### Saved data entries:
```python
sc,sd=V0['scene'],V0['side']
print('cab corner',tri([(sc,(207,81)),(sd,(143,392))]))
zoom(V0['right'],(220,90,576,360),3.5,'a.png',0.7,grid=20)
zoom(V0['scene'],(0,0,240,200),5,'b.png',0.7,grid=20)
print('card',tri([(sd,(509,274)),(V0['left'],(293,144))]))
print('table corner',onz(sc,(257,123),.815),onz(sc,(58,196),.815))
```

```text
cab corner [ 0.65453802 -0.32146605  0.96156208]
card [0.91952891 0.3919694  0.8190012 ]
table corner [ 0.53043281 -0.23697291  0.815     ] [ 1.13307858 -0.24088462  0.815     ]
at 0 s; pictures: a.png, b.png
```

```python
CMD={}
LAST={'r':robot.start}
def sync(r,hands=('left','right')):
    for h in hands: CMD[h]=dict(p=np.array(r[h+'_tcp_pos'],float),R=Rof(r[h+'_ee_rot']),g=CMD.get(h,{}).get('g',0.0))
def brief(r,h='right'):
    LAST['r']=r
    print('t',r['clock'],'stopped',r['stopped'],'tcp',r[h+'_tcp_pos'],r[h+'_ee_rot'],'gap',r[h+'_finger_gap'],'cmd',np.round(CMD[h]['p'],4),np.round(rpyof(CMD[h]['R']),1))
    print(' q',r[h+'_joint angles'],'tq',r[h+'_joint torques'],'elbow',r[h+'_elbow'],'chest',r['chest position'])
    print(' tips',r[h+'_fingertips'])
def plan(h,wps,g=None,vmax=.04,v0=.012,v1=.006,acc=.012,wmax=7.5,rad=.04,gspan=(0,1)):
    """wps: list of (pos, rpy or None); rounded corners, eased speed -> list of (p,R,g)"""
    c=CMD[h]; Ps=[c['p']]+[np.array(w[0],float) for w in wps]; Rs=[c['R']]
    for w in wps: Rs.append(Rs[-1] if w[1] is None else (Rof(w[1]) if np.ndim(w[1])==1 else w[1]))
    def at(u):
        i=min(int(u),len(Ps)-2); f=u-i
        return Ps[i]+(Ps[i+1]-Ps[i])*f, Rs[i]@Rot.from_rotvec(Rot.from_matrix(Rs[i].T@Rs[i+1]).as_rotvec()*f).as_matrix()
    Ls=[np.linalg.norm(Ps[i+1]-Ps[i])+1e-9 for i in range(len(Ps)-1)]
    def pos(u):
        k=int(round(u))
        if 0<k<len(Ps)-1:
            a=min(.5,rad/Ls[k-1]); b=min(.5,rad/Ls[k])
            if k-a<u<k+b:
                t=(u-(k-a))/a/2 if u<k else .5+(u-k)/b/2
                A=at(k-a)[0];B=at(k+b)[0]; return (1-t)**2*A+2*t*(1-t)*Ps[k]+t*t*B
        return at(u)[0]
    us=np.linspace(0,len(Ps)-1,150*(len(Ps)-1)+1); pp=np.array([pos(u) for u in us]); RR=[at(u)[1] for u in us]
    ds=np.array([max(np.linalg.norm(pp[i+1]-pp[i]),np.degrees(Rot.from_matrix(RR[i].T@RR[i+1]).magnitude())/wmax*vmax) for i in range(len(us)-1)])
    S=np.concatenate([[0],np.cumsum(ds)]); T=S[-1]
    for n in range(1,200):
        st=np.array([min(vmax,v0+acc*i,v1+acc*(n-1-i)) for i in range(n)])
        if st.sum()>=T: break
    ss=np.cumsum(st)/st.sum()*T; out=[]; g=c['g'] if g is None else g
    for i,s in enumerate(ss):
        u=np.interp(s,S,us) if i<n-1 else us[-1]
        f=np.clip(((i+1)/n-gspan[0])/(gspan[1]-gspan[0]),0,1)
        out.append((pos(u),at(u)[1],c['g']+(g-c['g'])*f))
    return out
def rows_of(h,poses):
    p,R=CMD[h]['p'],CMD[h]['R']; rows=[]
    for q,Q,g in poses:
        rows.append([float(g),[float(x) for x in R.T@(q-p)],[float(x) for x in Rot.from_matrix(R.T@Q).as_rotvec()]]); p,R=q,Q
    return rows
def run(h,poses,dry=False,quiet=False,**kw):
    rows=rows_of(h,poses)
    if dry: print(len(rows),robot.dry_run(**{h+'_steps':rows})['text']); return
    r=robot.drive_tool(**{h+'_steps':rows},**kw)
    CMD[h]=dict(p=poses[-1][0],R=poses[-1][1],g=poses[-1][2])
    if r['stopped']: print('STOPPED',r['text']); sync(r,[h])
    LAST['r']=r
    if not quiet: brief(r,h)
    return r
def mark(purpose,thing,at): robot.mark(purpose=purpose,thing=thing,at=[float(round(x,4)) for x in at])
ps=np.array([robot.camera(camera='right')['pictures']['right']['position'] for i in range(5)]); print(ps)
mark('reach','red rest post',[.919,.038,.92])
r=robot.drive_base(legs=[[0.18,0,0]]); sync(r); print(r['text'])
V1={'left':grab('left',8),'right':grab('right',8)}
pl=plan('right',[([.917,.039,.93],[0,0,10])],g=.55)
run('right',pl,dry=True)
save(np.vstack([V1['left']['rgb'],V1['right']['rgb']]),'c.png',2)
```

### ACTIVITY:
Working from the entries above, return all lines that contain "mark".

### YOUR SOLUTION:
def mark(purpose,thing,at): robot.mark(purpose=purpose,thing=thing,at=[float(round(x,4)) for x in at])
mark('reach','red rest post',[.919,.038,.92])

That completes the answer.